Research shows that coastal-living Australians rate the risk of tsunami inundation far lower than other natural hazard risk such as flooding and bushfires. This is the case even though there has been significant destruction wrought by tsunamis in the Asia-Pacific region including the 2004 Indian Ocean tsunami and the recent Sulawesi tsunami. There is evidence that the Australian coast may have experienced large tsunami during the past few thousand years.

Molino Stewart has been one of the researchers highlighting the potential risks to the Australian coastline of tsunami and how to warn people of impending danger. We have done extensive research into tsunami warning and one of our staff, Dr Filippo Dall’Osso, has researched and written several articles on the impacts of tsunamis and storm surge on Sydney’s coastal development.

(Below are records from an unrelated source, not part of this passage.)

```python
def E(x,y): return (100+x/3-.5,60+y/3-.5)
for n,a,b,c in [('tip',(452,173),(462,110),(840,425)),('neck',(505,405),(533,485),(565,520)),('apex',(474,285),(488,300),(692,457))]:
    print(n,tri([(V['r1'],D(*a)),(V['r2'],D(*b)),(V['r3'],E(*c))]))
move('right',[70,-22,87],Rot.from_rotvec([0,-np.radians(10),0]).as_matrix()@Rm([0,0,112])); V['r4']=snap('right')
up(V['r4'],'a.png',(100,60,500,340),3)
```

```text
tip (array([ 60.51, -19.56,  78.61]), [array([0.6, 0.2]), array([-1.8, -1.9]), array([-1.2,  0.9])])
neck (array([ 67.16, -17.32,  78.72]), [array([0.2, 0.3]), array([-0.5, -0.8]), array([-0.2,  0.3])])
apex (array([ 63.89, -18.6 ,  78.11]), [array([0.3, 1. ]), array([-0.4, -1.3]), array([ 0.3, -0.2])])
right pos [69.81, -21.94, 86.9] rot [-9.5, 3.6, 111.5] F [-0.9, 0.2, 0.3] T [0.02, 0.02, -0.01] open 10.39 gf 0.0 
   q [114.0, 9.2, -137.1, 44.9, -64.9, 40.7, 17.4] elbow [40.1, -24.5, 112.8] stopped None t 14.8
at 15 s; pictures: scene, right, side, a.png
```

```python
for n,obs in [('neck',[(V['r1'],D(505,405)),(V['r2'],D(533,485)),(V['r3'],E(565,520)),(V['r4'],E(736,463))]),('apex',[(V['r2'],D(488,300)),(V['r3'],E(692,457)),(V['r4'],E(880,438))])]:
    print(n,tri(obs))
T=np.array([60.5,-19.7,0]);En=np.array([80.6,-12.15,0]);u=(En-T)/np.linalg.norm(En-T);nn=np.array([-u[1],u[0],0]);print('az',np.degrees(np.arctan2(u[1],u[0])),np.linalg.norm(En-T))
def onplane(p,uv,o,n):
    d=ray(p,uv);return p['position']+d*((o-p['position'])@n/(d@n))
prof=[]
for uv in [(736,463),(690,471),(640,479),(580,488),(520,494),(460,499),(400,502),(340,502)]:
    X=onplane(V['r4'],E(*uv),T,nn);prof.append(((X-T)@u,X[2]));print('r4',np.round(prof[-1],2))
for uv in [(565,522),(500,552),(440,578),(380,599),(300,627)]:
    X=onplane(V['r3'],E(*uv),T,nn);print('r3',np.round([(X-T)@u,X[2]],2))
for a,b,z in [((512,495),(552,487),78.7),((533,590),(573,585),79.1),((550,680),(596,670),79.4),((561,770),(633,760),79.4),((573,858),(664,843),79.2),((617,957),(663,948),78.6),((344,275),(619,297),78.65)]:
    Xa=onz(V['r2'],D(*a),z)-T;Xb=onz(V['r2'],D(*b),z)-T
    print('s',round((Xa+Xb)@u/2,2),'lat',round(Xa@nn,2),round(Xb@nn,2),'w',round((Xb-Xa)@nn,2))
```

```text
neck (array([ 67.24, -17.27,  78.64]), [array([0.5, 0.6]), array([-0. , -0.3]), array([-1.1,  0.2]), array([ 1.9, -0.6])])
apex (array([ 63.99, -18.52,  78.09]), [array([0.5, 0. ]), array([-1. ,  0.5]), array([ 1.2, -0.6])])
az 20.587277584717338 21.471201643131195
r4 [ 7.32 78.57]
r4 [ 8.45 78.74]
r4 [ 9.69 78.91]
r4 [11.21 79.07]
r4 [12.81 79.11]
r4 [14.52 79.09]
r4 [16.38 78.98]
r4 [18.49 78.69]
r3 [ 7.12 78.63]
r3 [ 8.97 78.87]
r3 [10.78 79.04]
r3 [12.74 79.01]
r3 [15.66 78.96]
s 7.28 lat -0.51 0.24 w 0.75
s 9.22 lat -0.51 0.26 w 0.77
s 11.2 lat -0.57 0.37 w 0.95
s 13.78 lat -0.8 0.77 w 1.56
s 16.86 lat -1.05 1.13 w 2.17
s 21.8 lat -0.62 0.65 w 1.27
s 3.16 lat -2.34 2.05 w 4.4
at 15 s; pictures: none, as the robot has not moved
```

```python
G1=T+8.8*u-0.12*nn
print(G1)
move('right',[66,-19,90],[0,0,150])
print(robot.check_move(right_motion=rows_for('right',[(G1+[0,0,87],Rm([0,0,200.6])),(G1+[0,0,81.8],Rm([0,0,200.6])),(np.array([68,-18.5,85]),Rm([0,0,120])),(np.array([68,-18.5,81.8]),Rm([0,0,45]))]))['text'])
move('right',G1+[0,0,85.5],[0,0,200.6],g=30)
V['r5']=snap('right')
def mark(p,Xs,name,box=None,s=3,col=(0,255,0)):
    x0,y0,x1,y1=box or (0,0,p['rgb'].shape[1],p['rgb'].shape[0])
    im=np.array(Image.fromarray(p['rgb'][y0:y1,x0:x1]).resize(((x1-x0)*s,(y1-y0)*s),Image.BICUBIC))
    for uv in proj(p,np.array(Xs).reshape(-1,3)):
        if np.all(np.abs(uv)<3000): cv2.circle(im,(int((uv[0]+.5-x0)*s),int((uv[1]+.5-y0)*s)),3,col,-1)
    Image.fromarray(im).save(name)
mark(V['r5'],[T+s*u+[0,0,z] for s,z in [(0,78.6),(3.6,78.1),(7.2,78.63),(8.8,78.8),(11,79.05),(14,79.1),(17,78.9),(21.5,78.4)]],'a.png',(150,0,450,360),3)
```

In this issue of Floodplain Manager we report on modelling conducted recently to assess Sydney’s tsunami risk. We also report on a review into existing and theoretical engineering solutions for preventing the impact of deadly tsunamis prompted by the Sulawesi tsunami.

In Australia, tsunami detection and warning is primarily conducted by Geoscience Australia and the Bureau of Meteorology. Geoscience Australia detects earthquakes that have the potential to generate tsunamis that can impact Australia's coastline, and advises the Bureau of Meteorology of this potential within 10 minutes of the earthquake occurring. The Bureau of Meteorology uses its network of sea level monitoring equipment and tsunami propagation models to confirm the existence of a tsunami and estimate its likely impact at the Australian coast. It then issues the relevant tsunami warnings and bulletins for Australia and external territories as required.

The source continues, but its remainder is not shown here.